Mary, I would have been speechless if someone told me that, angel of God or not. But when Gabriel assured you that “nothing is impossible with God,” your response was simply “I am the Lord’s servant. Let it be with me just as you have said.” Now, I’m sure you had a bunch of emotions and some lingering questions swirling around inside you—which is probably why you immediately went to see your cousin Elizabeth, another woman who was also pregnant by the miraculous hand of God—only she would truly understand. But for this acceptance to be your response to Gabriel’s pronouncement? You must have been such a remarkable young woman! 

We don’t get all the details of what happens for you both between when you conceive and when you give birth, but we do know that you both remained faithful and grateful servants to God’s miraculous, wonderful, shocking plan. You are truly some of my sheroes—that’s a word I like to use for women who I admire. 

In my time we have these things we call comic books. They are usually colorfully drawn scenes that depict the world in dire straits needing some kind of help or salvation. The comics often feature what we call a “superhero” who is a person with some kind of otherworldly abilities or powers. They see what is wrong and they fight what we call villains—think King Herod—and the forces of evil to right the wrongs in the world. 

There’s one comic story super-shero I particularly like. Her name is Diana Prince, but she’s more commonly known as Wonder Woman. Wonder Woman is very powerful and overcomes seemingly unbeatable odds. She has some special weapons: a Lasso of Truth, a pair of indestructible bracelets, and a crown which she sometimes takes off her head and throws as a weapon. I’ll spare you a picture of Wonder Woman. Since she’s always been drawn by men, she tends to be woefully under dressed. But it’s not her tight leather getup or her weapons that really make Wonder Woman so powerful. As the stories go, she always triumphs because she believes that good can and should overcome evil, no matter the odds. She wants good things for the world, and she is willing to sacrifice her own safety and comfort to bring that good about. 

To me, you both are wonder women. Though the people around you may not have seen you as anything special, God saw your hearts. God knew you needed no “weapons” beyond pure hearts and faith to follow his uncommon plan toward a good future for yourselves and others. God knew you would be willing to make sacrifices in your own lives to help bring about the flourishing of his kingdom through preparing the way for his son, Jesus. I’m truly in awe of you both. Thank you for your faith, your example, your sacrifices. 
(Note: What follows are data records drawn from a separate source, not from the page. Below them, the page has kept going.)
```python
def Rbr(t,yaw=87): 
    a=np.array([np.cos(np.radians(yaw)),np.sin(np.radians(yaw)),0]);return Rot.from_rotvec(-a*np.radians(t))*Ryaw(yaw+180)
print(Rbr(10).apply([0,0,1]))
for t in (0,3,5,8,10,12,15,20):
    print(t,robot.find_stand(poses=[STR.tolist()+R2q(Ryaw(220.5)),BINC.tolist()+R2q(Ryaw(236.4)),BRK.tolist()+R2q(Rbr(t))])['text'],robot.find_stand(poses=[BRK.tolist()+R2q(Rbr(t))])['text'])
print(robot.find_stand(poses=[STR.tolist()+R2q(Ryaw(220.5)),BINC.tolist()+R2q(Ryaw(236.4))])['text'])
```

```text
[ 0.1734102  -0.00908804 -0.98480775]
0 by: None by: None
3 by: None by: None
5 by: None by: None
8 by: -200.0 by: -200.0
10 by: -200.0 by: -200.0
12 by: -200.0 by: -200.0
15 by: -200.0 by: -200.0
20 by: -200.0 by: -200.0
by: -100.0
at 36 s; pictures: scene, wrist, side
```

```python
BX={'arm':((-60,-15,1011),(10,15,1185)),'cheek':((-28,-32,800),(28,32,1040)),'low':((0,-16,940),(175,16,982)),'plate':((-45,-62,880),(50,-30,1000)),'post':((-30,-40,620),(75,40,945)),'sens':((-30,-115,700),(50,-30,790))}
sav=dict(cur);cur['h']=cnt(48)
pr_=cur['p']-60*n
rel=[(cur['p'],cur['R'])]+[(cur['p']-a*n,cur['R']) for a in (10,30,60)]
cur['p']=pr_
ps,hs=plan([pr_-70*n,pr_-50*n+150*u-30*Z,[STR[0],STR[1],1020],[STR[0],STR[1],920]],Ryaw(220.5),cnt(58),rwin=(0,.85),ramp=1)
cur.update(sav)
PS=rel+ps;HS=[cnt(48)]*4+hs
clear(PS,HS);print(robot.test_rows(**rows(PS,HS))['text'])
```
Respectfully, your sister in the Kingdom, 

Corrie Montoya

All scripture quotations taken from the Common English Bible © 2011

3 thoughts on “Dear Wonder Women

  1. Wonderful letter. So happy to hear your news! I know you’ve wanted this for a very long time. Your post reminded me of this Advent quote from Diana Butler Bass: The only Christmas action movie I want to see is about two pregnant women plotting the overthrow of empire.

  2. Pastor Corrie,
    Thank you. What a wonderful, inspired letter to these two Sheroes. I pray all goes absolutely perfectly when the time comes for you to hold the alien now inside.